No se veían; sin embargo, cada uno adivinaba la hostilidad del otro, a pesar de que hablaban a media voz. Reunidos durante un instante por ese nombre, Maria Cross, ese mismo nombre los volvía a separar. El hombre caminaba con la cabeza levantada; el adolescente miraba la tierra, y empujaba rabiosamente con el pie una piña de pino.

—Me encuentras muy tonto…, pero de los dos, pequeño, eres tú el más cándido. Creer sólo en el mal es no conocer a los hombres. Sí, has dicho la verdad: en esa Maria Cross, de la cual conozco sus miserias, se esconde una santa… Sí, tal vez: una santa…, pero no puedes comprenderlo.

—¡Déjame que ría!

—Por lo demás, tú no la conoces, crees en los chismes. Yo, en cambio, la conozco.

—Y yo…, sé lo que sé.

—¿Qué sabes tú?

El doctor habíase detenido en medio de una avenida oscurecida por los castaños; apretaba el brazo de Raymond.

—¡Pero suéltame! Estoy de acuerdo en que Maria Cross se niegue a Larousselle, pero no existe sólo él…

—¡Mentiroso!

Raymond, estupefacto, murmuró: «¡Ah: no faltaba más!…» Tuvo una sospecha que, apenas nacida, se borró, o más bien se adormeció. Tampoco él podía introducir el amor en la imagen que se hacía de ese padre, exasperante, por cierto, siempre entre cielo y tierra, siempre idéntico a como apareciera ante los ojos del joven: sin pasiones, sin pecado, inaccesible al mal, incorruptible, por encima de todos los otros hombres. Lo oyó jadear en las tinieblas. El doctor, entonces, hizo un esfuerzo sobrehumano, y repitió, en un tono casi alegre, como bromeando:

—¡Sí, mentiroso! Guasón: quieres quitarme mis ilusiones…
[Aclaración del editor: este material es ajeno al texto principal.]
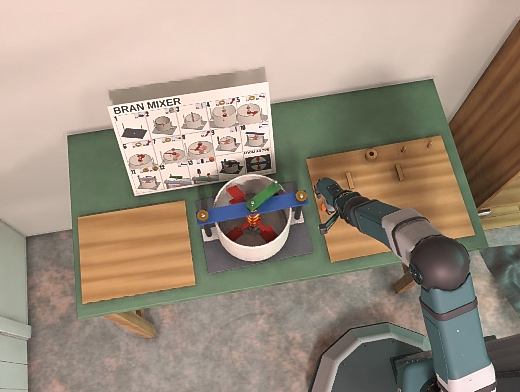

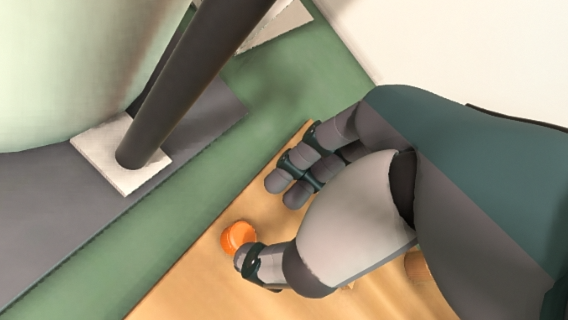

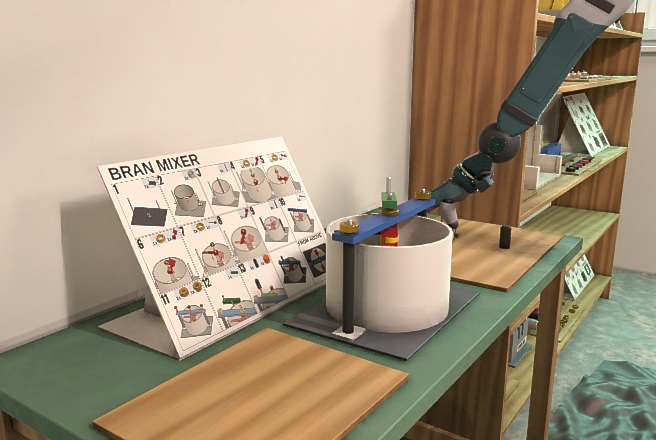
Y como Raymond callase, agregó:

—Vamos: cuenta.

—No sé nada.

—Dijiste hace un momento: sé lo que sé.

Contestó que hablaba en el aire, con el tono de un hombre resuelto a guardar silencio. El doctor no volvió a insistir. No había forma de que ese hijo lo comprendiera, tan próximo a él sin embargo, apoyado contra él todavía; sentía su calor, su olor de animal joven.
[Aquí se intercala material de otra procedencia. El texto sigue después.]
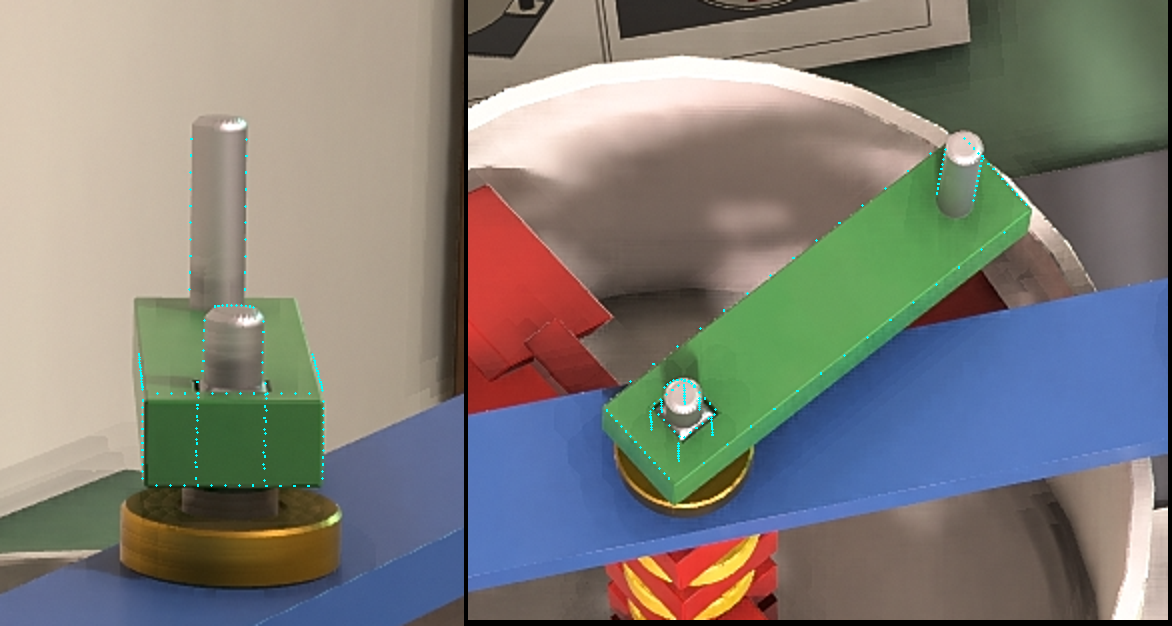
—Me quedo… ¿No quieres sentarte un rato, Raymond? Por fin corre aire.

Aseguró que prefería dormir. Por algunos instantes siguió sintiendo los golpes que con el pie el adolescente daba a una piña de pino, y luego quedó solo bajo las espesas hojas colgantes, atento al grito ardoroso y triste que lanzaba hacia el cielo la pradera. Levantarse le significó un gran esfuerzo. La luz alumbraba aún en su despacho: «Lucie debe creer que estoy trabajando. ¡Cuánto tiempo perdido! Tenía cincuenta y dos años; no: cincuenta y tres. ¿Qué chismes podía ese Papillon haber…?» Paseó sus dos manos contra un castaño, en el cual, recordaba, Raymond y Madeleine habían grabado sus iniciales. Y repentinamente, después de rodearlo con sus brazos, puso contra la corteza lisa su mejilla y cerró los ojos; por fin se enderezó, y después de haber sacudido sus mangas y arreglado a tientas su corbata, marchó a la casa.
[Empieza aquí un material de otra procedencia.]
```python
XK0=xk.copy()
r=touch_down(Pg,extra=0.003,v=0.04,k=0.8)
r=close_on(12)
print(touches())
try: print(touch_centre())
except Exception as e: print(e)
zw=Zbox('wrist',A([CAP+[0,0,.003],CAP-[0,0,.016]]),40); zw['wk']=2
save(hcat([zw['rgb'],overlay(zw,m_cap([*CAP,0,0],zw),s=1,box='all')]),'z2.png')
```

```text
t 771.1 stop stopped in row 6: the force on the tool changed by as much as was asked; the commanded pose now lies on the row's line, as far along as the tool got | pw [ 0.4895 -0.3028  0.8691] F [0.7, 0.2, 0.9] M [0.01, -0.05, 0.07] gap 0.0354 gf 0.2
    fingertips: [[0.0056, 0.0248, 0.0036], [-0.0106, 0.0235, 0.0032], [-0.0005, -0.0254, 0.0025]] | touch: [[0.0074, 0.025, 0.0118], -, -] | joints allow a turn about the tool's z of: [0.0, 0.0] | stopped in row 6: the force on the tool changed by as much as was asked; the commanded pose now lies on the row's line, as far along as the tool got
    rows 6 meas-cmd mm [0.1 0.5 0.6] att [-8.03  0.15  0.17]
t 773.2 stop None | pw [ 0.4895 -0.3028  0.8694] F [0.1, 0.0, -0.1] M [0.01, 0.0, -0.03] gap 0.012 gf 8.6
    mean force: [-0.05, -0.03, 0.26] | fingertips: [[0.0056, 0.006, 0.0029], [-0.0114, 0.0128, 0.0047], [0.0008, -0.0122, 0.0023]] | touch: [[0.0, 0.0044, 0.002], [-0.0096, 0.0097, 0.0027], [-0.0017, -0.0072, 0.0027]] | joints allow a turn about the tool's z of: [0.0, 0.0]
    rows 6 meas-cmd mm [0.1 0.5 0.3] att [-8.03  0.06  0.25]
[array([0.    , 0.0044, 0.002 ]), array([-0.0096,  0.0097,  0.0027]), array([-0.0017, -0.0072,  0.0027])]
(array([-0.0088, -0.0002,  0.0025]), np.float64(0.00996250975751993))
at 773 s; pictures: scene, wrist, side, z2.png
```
En la avenida de las viñas, Raymond seguía jugando a golpear con el pie una piña de pino, las manos en sus bolsillos, mascullando: «¡Qué ingenuidad!, ¡estas cosas ya no se ven!» ¡Ah!, él sí que estaría a la altura, no dejaría que le contaran cuentos. No pensaba en prolongar su dicha hasta los confines de esa pesada noche. Ni todas las estrellas, ni el olor de las acacias le hubiesen servido de nada. La noche de verano golpeaba en vano a ese macho joven, bien armado, seguro en ese momento de sus fuerzas, de su cuerpo, indiferente a todo lo que el cuerpo no pudiera poseer.